La banque centrale turque a interdit l'utilisation des paiements en cryptomonnaies en 2021. Cette mesure s'inscrivait dans le cadre des efforts déployés par le pays pour réguler les monnaies numériques, dont la popularité avait explosé ces derniers mois. Par ailleurs, le gouvernement turc surveillait de près depuis un certain temps les transactions en cryptomonnaies et les prestataires de services associés, et avait constaté que des criminels et des terroristes utilisaient ces monnaies pour financer des activités illicites à travers le pays.
« Leur utilisation dans les paiements peut causer des dommages irréparables aux parties aux transactions et comprend des éléments susceptibles de saper la confiance dans les méthodes et les instruments actuellement utilisés dans les paiements. » dit la banque.

Règlementations
PSD2 et services de paiement dans l'UE
La directive sur les services de paiement 2 (DSP2) a été introduite comme une loi nationale pour imposer au secteur des paiements de se conformer à la Réglementations et normes de la FCAPar conséquent, les entreprises de services de paiement qui fournissent ces services dans le cadre de forfaits de services ou si l'entreprise reçoit des fonds du client avant de les transmettre à des tiers, ces entreprises sont soumises aux exigences de la DSP2.
Cependant, la directive sur les services de paiement vise à promouvoir l'innovation et la concurrence dans le secteur des paiements, tout en imposant aux entreprises de renforcer leurs mesures de sécurité pour les paiements numériques et de s'efforcer de protéger les données personnelles de leurs clients, notamment leurs informations financières. De plus, les entreprises sont tenues d'intégrer des solutions robustes et automatisées de vérification de l'identité des clients, ainsi que des systèmes de surveillance des transactions, afin de détecter les activités illicites et de maintenir des normes de communication efficaces pour le signalement des activités suspectes.
Loi sur le transfert électronique de fonds (LEF)

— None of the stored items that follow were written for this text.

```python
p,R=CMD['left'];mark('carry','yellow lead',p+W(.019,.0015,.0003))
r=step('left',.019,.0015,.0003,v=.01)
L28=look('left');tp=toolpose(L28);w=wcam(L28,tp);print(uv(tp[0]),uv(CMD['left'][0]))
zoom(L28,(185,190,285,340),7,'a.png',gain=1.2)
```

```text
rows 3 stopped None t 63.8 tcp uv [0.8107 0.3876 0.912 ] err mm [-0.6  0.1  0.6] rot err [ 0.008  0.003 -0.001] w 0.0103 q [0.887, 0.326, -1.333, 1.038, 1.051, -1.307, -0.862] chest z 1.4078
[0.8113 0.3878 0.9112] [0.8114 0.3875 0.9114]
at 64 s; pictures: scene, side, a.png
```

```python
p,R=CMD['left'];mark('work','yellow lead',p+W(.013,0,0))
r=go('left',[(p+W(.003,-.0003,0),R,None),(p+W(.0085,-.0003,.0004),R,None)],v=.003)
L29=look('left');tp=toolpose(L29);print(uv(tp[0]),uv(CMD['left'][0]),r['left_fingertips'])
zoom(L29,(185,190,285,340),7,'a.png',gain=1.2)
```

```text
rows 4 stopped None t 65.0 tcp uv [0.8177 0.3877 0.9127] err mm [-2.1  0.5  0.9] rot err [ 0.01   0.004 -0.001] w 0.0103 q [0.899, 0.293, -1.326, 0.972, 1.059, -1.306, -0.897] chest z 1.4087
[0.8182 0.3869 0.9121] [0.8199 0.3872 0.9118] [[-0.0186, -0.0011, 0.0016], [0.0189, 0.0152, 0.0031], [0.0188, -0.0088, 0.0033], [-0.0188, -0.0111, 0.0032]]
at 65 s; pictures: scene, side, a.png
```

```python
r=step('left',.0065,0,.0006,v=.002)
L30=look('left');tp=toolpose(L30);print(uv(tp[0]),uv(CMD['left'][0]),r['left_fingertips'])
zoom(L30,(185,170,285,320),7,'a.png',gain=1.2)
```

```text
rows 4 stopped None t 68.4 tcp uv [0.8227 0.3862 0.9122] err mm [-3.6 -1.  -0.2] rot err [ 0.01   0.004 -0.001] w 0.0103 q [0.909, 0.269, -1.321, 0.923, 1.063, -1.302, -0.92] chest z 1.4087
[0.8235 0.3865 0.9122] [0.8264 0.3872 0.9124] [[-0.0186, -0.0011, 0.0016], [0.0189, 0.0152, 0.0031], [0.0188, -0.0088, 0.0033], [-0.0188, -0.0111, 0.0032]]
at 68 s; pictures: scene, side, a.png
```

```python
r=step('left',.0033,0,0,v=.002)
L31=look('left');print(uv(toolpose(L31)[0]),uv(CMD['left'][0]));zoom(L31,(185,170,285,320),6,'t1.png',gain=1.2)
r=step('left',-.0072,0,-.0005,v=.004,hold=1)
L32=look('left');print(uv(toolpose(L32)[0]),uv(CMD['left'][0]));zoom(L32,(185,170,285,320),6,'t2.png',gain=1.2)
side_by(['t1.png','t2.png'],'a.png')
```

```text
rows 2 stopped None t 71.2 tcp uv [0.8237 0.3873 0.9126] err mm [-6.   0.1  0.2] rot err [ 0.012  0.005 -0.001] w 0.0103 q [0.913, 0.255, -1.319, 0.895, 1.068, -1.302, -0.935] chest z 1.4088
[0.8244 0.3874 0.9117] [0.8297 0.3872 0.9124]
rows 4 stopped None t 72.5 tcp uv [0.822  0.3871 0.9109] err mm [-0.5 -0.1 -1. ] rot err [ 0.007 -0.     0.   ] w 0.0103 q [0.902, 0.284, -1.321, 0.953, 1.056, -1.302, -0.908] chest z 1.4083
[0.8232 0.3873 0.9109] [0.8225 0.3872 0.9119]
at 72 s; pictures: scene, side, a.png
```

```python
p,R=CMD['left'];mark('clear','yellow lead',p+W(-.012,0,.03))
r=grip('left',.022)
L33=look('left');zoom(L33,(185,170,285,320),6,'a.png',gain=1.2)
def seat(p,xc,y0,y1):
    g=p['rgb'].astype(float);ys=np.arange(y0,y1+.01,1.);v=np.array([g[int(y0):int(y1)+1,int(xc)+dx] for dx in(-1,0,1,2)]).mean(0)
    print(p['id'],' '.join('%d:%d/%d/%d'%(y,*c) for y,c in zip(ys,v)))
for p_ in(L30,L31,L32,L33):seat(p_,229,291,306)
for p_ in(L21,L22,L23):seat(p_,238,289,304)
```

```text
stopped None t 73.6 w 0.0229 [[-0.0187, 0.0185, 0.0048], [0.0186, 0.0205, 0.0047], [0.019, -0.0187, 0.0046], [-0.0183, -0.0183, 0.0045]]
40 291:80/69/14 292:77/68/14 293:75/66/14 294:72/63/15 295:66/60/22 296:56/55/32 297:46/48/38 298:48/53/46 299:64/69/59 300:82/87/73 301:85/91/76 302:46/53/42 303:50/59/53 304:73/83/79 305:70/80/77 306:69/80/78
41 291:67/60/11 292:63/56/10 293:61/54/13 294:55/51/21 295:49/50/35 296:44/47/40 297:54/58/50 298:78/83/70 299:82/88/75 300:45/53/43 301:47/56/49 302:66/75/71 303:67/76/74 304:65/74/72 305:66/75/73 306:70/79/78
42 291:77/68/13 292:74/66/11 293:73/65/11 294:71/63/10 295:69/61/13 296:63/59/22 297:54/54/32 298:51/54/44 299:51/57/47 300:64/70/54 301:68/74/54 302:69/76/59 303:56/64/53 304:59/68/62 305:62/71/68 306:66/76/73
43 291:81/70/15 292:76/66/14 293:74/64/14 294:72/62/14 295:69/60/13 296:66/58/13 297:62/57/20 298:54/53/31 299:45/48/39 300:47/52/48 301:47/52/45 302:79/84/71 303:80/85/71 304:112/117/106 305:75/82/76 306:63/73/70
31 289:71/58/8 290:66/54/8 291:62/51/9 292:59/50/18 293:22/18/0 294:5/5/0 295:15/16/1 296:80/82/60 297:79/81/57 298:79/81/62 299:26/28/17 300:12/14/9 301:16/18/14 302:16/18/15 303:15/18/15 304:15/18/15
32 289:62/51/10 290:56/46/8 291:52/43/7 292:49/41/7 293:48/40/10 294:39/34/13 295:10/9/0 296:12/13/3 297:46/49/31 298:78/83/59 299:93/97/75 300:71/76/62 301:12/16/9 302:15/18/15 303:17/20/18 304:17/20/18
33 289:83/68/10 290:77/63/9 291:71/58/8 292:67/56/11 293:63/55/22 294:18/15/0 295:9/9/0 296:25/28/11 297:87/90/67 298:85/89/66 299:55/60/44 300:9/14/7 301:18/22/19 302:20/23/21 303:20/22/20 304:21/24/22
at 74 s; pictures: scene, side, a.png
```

La loi sur les transferts électroniques de fonds (EFTA) vise à sécuriser les services financiers. Elle s'applique à tous les établissements financiers et prestataires de services de paiement qui permettent à leurs clients d'effectuer des transactions via smartphones, ordinateurs ou tout autre appareil numérique. Cette réglementation est obligatoire pour les banques et autres sociétés financières, mais certaines dispositions ne concernent que les entités individuelles. L'EFTA garantit également aux clients des droits d'information et des procédures de résolution des erreurs en cas de transactions non autorisées ou illicites.
Ce que Shufti Pro propose
Shufti Pro est un fournisseur de services de vérification d'identité basé au Royaume-Uni, une solution idéale pour le secteur des paiements. S'appuyant sur des milliers de modèles d'IA et conforme à la norme PCI DSS, Shufti Pro offre une solution performante. Solution KYC/AML Shufti Pro permet aux entreprises de se conformer à leurs obligations réglementaires tout en vérifiant leurs clients par rapport à plus de 1 700 listes de surveillance internationales en moins d'une seconde avec une précision de 98.67 %. De plus, cette solution de pointe aide les prestataires de services de paiement à protéger l'intégrité des données afin de garantir la sécurité des paiements internationaux contre toute exploitation, tout en offrant aux clients une expérience d'inscription et de transaction fluide.